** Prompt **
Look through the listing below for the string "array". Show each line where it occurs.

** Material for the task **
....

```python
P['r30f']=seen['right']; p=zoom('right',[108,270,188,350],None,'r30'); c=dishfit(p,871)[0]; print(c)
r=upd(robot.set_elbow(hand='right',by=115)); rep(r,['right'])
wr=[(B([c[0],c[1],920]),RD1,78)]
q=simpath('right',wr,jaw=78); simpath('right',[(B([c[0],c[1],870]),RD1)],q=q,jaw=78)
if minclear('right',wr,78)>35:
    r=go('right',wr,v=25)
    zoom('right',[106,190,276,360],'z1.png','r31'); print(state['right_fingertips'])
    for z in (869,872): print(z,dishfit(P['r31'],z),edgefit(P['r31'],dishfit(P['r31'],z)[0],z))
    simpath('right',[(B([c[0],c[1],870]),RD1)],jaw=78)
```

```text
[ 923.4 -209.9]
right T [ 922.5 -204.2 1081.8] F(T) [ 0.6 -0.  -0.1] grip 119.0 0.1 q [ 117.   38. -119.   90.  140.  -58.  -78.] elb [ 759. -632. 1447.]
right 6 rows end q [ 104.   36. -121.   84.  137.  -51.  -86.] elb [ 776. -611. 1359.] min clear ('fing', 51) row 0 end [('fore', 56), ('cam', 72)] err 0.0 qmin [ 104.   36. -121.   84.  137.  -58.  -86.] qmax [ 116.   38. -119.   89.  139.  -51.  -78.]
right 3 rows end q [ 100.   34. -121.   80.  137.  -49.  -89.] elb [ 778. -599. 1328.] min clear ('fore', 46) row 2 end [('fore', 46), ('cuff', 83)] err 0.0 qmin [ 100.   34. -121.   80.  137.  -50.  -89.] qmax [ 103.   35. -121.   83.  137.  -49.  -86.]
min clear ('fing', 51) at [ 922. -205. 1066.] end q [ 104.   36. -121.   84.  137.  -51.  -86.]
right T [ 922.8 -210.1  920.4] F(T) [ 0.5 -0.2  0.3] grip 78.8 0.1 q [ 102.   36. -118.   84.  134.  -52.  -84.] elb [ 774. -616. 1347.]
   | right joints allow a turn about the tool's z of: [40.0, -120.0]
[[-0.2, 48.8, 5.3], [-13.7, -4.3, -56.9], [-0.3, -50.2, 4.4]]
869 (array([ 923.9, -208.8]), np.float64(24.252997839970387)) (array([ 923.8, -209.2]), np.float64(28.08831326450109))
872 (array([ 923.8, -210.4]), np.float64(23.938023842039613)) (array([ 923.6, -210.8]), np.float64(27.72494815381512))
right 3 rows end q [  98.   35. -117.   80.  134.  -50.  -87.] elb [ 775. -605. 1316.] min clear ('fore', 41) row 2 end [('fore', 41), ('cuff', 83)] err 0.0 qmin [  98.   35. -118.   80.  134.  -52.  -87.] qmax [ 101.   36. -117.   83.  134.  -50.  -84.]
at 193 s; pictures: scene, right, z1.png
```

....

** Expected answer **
869 (array([ 923.9, -208.8]), np.float64(24.252997839970387)) (array([ 923.8, -209.2]), np.float64(28.08831326450109))
872 (array([ 923.8, -210.4]), np.float64(23.938023842039613)) (array([ 923.6, -210.8]), np.float64(27.72494815381512))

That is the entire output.